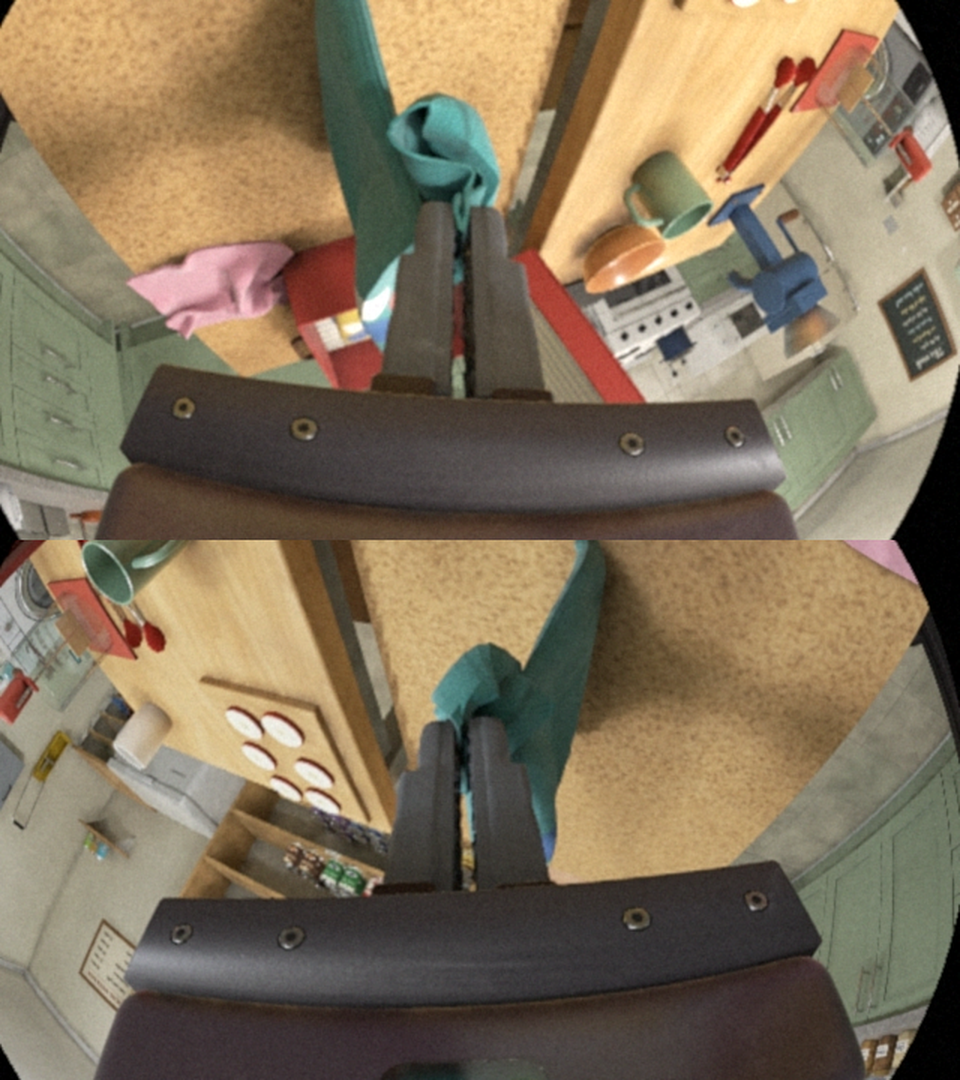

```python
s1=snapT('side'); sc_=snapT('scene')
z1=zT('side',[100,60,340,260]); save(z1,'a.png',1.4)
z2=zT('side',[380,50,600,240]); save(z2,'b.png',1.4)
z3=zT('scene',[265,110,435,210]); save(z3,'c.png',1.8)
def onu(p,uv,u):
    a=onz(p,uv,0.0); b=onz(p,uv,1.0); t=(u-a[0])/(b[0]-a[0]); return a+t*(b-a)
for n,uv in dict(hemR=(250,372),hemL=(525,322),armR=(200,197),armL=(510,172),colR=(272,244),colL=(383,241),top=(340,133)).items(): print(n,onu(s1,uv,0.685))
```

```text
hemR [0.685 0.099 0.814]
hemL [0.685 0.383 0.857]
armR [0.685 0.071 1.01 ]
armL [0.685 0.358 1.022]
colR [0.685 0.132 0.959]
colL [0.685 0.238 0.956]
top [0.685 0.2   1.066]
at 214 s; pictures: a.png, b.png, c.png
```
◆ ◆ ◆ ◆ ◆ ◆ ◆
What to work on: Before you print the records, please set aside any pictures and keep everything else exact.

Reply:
```python
s1=snapT('side'); sc_=snapT('scene')
z1=zT('side',[100,60,340,260]); save(z1,'a.png',1.4)
z2=zT('side',[380,50,600,240]); save(z2,'b.png',1.4)
z3=zT('scene',[265,110,435,210]); save(z3,'c.png',1.8)
def onu(p,uv,u):
    a=onz(p,uv,0.0); b=onz(p,uv,1.0); t=(u-a[0])/(b[0]-a[0]); return a+t*(b-a)
for n,uv in dict(hemR=(250,372),hemL=(525,322),armR=(200,197),armL=(510,172),colR=(272,244),colL=(383,241),top=(340,133)).items(): print(n,onu(s1,uv,0.685))
```

```text
hemR [0.685 0.099 0.814]
hemL [0.685 0.383 0.857]
armR [0.685 0.071 1.01 ]
armL [0.685 0.358 1.022]
colR [0.685 0.132 0.959]
colL [0.685 0.238 0.956]
top [0.685 0.2   1.066]
at 214 s; pictures: a.png, b.png, c.png
```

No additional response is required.